Undergrad Quantum Field Operators for Bosons

[knowwhatyoudontknow]

TL;DR

Trying to better understand Quantum Field Operators

Consider the field creation operator ψ^†(x) = ∫d³p a_p^†exp(-ip.x)

My understanding is that this operator does not add particles from a particular momentum state. Rather it coherently (in-phase) adds a particle created from |0> expanded as a superposition of momentum eigenstates states, exp(-ip.x), at x, to a particle (if it exists) expanded as a superposition of basis states, exp(ip.x') at x'. The probability amplitude at x is then:

∫d³p exp(-ip.x)/√2π exp(ip.x')/√2π = δ⁽³⁾(x - x') which is an eigenvalue of position

Is this the correct interpretation of how things work? Sorry, if my question is a little redundant, but I am just starting out with QFT.

 

[vanhees71]

If you are talking about non-relativistic free particles, it's correct. Here $\hat{\psi}(x)$ annihilates a particle at position $x$.

 

[knowwhatyoudontknow]

Thanks. If a particle exists at x₁ and another is added at the same point is it also fair to say that the resulting state is the ⊗ product of the 2 wavefunctions?

 

[vanhees71]

Be careful! The field operators are distribution valued operators due to the equal-time canonical commutator (bosons) relation
$$[\hat{\psi}(t,\vec{x}),\hat{\psi}^{\dagger}(t,\vec{y})]=\mathrm{i} \delta^{(3)}(\vec{x}-\vec{y}).$$
That's why squaring an operator at the same point is ambigous.

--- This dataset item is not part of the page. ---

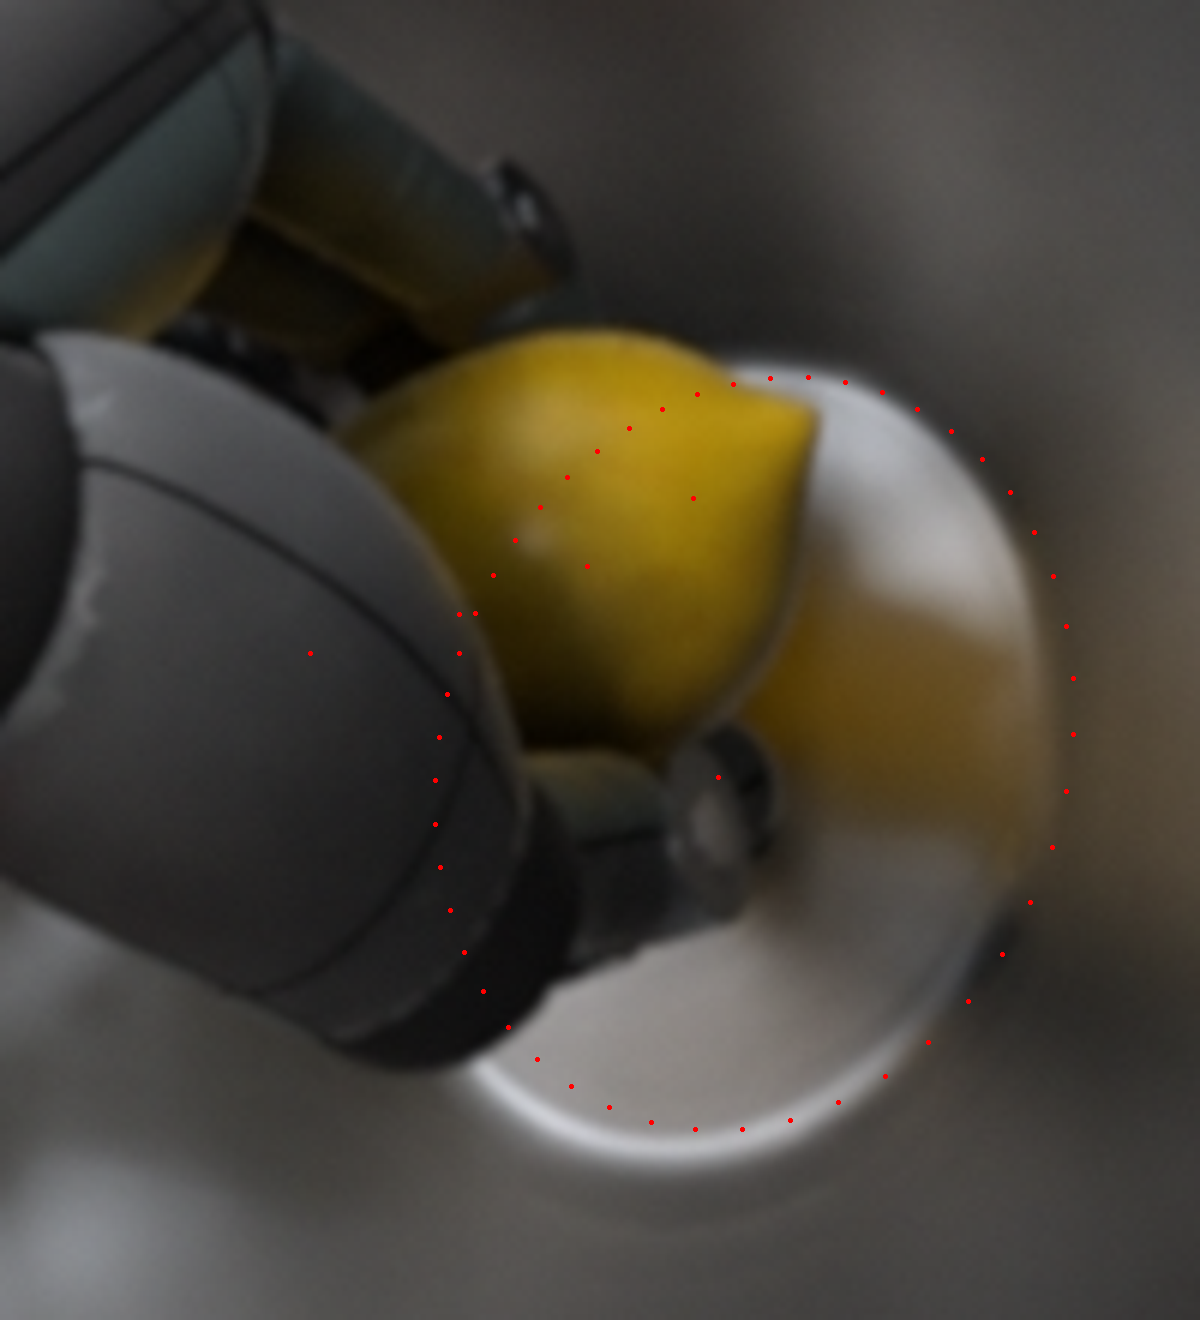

It's of course the same singularity as in
$$\langle \vec{x}|\vec{y} \rangle = \delta^{(3)}(\vec{x}-\vec{y}).$$
There's a cure for that: Use "smeared" position states, i.e., true square integrable functions, i.e., instead of a position eigenstate $|\vec{y} \rangle$ you can use a Gaussian wave packet $|\phi_{\vec{y}} \rangle$ with
$$\langle \vec{x}|\phi_{\vec{y}} \rangle=N \exp\left [-\frac{(\vec{x}-\vec{y})^2}{4 \sigma^2} \right].$$
Then you deal with realistic "position eigenstates", i.e., with a particle in a well-defined small region around the point $\vec{y}$. Then you can have of course easily two bosons "at the same place" in this "smeared" sense, i.e., taking into account the necessarily finite accuracy you can localize any particle.

 

[knowwhatyoudontknow]

Understood. I have read about the difficulties of using δ functions in this context. Smearing makes sense. I have also heard about using 'rigged' Hilbert space as a possible alternative.